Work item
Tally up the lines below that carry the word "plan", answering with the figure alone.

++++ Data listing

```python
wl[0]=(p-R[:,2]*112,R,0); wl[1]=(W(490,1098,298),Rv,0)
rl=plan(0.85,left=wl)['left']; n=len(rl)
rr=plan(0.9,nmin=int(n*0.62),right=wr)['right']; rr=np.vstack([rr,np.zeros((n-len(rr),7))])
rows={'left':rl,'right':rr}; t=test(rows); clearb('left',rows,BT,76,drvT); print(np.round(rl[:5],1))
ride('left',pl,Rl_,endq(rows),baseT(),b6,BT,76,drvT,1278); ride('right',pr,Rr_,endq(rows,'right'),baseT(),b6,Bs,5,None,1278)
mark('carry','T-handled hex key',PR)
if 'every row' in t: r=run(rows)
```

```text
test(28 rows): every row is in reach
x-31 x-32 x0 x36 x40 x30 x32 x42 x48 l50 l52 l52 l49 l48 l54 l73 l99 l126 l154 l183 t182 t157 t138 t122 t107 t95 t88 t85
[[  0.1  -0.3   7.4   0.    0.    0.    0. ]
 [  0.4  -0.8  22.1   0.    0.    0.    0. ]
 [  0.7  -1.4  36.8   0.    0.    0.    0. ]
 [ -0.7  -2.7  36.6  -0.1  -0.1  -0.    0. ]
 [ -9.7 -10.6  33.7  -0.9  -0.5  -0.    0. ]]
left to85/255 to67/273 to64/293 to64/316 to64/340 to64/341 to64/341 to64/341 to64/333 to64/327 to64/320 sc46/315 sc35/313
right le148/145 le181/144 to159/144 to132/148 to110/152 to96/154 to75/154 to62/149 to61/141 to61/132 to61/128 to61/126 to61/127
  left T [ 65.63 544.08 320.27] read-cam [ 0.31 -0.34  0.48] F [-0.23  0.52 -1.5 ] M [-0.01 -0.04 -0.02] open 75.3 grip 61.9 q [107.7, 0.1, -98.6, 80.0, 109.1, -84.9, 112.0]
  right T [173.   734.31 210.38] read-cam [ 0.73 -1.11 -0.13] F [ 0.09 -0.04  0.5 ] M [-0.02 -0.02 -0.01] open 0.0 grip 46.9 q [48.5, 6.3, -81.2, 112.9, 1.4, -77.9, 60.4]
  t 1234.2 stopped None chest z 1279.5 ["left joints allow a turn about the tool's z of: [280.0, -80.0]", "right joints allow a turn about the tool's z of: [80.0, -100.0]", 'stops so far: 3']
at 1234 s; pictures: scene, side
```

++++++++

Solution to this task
2